Changing of the (handheld devices) guard
February 16, 2009
When designing a web page, it used to be necessary to have a separate style sheet to accommodate handheld devices. Usually this was called handheld.css and linked in the header. I’m just wondering; is that really necessary anymore? New handheld devices like the iPhone seem to render web pages from the same .css file that any other browser uses.
I don’t have an iPhone yet. What about Webs?
I think in maybe a year or so we will be there though.
What mobile device DO you have?
I have no idea what that means.
I have a Palm Centro. It still does the old way of mobile browsing. Which sucks. But I can load Opera Mini on it which can use newer technology and is pretty cool.

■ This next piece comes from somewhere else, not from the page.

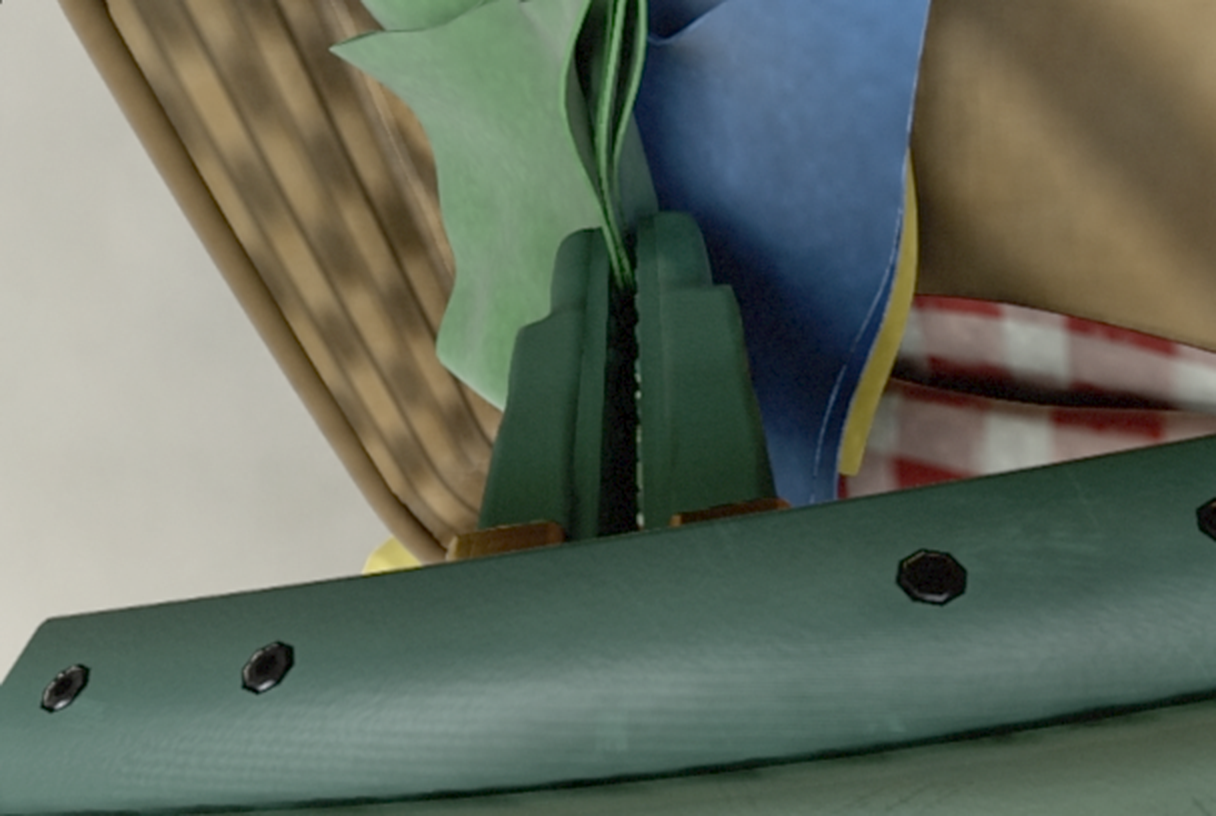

Gerry – it’s an extra design step web designers take to accommodate early web-connecting mobile devices like old Palm Pilots. They wouldn’t render web pages in their whole layout so a special design filter was needed. I’m proposing we do away with that because devices are no longer being made that require it. I think.

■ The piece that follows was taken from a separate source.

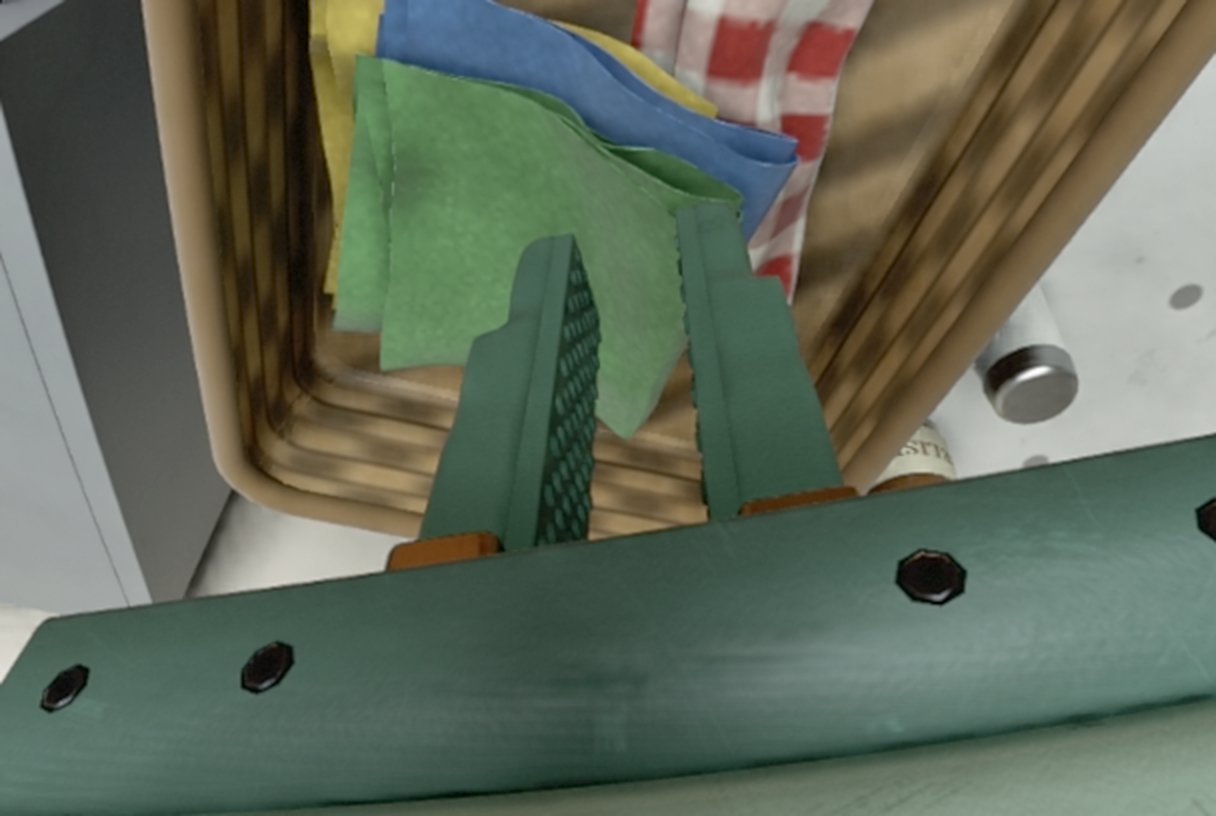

Webs – I had no idea it was possible to put a modern browser on a Palm! That IS cool.
Going forward, I have a hard time visualizing any device being competitive which does not match the iPhone in browser rendering.
I have a BlackBerry and I do fine, except for the occasional page which requires Opera Mini.
Well, I now have an iPod touch thanks to Mrs. Dram. The browser can reder standard websites fine, but that doesn’t make the site just as useful on the iPod as on a full computer.
Some sites design iPod-specific designs with reduced content to make navigation and readibility better.
Palm Clie TH55, with an original issue browser and built in WiFi so connectivity is free wherever it’s free; I’m still relying on skweezer, google/palm and Making Light’s PDA-friendly lighter version myself.
Hey, once Apple or someone gives up insisting I use their little PDA as a telephone and commit to a contract for lots of crap on it and it’s as good a book reader as the Clie TH55, I’ll consider changing.
Lots of us out there. People gawk at my TH55 lately, “what’s that? really big screen, wow!” and I grin and say “it’s full of BOOKS” and walk on.
Hank, you can get an iPod Touch for cheaper than a iPhone and it’s just a PDA, so no contract or nuttin. It plays music, videos, surfs the web, and has access to iPhone’s app store which is pretty sweet. There is a free eReader app for it from the app store which allows you to access all kinds of eReader websites. Some with free books and some with paid. I know the iPod screen aint as large as some eReaders, like the Kindle, but the zoom function is sweet and makes it pretty functional.
I got my wife one awhile back and we both love it.